Beavers, a postdoctoral scholar from Tufts University, creates work that explores ecologies, examines environmental histories and postulates about climate futures through multimedia installation and new media. Their work is exhibiting in two PST ART shows—Transformative Currents: Art and Action in the Pacific Ocean at Oceanside Museum of Art and Eco Encoded at RIP SPACE in downtown Los Angeles.

Gu is an assistant professor of architecture at Harvey Mudd whose work explores histories of knowledge production through the lens of media studies, cultural techniques and material cultures (i.e., how we know and show our histories). She is co-curator of the PST ART show Material Acts: Experimentation in Architecture and Design, which examines the role of nature as a starting point for material experimentation in architecture, craft and science. 

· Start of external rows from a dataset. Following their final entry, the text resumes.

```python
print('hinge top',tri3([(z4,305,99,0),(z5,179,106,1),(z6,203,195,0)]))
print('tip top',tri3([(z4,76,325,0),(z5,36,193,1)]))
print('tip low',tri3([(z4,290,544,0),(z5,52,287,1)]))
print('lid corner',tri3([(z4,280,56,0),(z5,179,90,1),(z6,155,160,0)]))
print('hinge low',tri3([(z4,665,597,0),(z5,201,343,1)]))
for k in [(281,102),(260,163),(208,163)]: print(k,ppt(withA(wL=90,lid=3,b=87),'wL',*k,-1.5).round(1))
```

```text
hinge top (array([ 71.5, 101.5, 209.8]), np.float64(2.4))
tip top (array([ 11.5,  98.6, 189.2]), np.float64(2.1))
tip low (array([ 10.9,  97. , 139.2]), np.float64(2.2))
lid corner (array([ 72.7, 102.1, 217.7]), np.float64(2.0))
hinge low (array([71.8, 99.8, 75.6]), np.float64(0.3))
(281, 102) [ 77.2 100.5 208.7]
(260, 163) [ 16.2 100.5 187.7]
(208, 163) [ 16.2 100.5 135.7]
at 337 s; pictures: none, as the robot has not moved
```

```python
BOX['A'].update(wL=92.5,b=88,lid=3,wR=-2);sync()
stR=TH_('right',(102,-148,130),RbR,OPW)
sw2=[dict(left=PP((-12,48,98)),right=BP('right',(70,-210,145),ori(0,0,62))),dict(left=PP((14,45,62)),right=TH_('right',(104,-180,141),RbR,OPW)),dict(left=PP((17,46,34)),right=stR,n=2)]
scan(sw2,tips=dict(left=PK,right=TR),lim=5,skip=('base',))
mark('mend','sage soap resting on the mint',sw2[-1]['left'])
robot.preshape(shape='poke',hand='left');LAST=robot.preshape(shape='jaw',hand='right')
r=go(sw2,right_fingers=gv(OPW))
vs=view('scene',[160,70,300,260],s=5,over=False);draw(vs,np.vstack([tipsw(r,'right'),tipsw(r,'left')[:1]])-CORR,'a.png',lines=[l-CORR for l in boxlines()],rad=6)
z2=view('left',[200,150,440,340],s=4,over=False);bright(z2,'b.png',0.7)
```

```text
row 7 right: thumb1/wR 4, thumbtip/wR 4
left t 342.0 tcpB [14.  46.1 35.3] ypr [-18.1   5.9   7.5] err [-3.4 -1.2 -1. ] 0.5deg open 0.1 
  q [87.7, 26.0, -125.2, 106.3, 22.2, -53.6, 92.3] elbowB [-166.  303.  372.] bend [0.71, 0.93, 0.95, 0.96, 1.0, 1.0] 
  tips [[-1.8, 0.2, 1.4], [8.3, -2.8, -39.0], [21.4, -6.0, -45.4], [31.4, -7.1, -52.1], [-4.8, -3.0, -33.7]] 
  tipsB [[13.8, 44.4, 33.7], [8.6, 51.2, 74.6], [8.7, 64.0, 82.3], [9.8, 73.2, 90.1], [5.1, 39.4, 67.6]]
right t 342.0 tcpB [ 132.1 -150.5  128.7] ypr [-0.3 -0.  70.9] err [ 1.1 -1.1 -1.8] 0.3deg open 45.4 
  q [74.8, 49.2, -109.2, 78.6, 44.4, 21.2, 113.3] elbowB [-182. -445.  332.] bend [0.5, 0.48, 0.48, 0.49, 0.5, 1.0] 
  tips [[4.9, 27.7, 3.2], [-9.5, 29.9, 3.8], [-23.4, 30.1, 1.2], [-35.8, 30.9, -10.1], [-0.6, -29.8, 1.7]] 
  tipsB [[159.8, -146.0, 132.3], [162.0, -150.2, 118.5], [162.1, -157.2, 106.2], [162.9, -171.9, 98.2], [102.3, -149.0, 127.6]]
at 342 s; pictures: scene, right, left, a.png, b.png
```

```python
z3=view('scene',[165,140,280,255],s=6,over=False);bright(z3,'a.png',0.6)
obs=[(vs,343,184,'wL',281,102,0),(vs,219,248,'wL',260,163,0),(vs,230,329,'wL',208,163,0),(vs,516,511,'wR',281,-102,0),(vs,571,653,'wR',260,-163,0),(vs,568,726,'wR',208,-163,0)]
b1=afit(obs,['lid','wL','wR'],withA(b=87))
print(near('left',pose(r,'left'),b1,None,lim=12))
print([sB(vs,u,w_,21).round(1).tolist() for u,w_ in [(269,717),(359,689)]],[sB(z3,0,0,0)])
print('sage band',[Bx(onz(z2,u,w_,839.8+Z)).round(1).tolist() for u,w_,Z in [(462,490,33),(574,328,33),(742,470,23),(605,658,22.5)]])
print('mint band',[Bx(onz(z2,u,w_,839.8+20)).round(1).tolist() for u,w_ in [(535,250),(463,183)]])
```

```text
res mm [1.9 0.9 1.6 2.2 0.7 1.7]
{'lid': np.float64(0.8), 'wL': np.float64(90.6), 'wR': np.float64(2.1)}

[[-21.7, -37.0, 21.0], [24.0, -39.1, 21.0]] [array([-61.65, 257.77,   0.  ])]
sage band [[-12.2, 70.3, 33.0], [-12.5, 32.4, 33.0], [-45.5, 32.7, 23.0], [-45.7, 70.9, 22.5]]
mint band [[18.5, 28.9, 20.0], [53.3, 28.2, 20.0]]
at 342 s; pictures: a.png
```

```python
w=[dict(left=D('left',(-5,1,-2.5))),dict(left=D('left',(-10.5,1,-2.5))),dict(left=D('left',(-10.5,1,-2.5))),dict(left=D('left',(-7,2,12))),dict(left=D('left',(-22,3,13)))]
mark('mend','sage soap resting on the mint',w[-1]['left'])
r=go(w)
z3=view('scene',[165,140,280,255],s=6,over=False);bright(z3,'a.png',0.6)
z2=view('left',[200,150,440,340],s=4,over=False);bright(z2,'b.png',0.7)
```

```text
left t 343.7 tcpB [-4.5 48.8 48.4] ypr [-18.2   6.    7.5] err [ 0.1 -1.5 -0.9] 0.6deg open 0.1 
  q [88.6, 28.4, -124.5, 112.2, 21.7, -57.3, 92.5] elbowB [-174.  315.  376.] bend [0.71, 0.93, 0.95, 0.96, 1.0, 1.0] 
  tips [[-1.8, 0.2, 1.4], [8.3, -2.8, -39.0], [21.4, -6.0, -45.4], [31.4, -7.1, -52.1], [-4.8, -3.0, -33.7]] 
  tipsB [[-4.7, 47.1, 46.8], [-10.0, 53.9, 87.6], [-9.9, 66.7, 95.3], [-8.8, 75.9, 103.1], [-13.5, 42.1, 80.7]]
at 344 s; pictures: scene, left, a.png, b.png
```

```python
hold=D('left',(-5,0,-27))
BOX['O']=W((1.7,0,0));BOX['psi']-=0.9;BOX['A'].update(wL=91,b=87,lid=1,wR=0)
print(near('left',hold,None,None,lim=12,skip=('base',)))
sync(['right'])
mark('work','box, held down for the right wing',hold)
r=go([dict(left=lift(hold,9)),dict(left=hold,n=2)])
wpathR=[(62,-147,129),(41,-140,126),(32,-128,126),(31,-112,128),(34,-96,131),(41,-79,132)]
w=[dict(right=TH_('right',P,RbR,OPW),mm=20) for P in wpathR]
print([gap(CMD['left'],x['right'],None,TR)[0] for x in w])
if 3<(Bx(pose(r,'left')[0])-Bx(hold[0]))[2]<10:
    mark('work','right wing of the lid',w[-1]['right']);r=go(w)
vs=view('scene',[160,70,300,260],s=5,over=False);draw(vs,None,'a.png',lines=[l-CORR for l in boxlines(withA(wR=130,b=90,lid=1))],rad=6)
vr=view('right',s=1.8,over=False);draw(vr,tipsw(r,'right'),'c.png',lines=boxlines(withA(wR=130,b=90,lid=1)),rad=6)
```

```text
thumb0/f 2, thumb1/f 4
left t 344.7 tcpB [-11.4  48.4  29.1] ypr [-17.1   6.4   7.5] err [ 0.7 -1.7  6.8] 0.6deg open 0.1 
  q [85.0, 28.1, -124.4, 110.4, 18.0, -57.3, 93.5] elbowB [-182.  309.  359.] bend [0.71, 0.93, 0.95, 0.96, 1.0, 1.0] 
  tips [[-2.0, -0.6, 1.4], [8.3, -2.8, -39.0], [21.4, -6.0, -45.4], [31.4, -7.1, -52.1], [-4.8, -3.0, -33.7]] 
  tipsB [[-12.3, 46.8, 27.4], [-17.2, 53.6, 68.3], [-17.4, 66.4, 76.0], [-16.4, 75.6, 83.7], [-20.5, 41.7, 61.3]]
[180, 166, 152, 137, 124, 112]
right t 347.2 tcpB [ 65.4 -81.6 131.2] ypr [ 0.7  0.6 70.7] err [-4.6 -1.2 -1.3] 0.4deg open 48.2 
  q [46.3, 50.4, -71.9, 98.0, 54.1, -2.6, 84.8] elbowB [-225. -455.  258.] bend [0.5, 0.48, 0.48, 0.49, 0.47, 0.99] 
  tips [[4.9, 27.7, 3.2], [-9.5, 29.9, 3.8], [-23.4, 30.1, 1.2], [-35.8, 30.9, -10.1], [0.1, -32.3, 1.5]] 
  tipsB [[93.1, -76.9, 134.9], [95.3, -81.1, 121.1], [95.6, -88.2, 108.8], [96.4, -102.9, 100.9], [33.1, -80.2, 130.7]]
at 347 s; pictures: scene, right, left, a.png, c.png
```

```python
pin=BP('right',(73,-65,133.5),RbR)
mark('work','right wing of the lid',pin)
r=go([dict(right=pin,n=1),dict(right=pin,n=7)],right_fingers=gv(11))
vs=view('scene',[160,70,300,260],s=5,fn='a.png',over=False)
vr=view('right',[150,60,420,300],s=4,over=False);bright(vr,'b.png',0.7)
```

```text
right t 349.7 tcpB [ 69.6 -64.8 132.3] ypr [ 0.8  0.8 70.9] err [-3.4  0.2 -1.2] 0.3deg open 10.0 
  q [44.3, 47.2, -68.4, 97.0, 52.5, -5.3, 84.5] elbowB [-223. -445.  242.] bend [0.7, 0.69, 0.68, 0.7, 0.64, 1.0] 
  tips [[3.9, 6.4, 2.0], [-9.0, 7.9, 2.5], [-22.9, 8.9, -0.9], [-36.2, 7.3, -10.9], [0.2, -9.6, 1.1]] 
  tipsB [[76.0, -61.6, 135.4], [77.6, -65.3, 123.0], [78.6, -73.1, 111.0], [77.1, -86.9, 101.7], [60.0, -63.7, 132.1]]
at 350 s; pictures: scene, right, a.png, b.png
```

Mayeri is a professor of media studies whose work at the intersection of science and art explores topics ranging from the history of special effects to the human animal. Her work is featured in three PST ART shows from Los Angeles to San Diego—Experimentations 1: Feminist Film Experiments, Embodied Pacific: Ocean Unseen, and Orfeo Nel Canale Alimentare in Atmosphere of Sound: Sonic Art in times of Climate Disruption.

“I worked for several summers on the video installation ‘R/P FLIP R.I.P.’ now on view at the Birch Aquarium at Scripps Institute of Oceanography,” says Mayeri. “I spoke with scientists, scholars, curators and crew members and heard incredible stories about ocean circulation, whale song, mechanical challenges on high seas, comradery and ship food. I treasured the experience and all the friends and conversations I made along the way.”

Supported by over $20 million in grants from Getty for groundbreaking, research-based exhibitions and wide-ranging public programs, PST ART creates opportunities for civic dialogue around urgent problems through project topics that range from climate change and environmental justice to the future of AI and alternative medicine.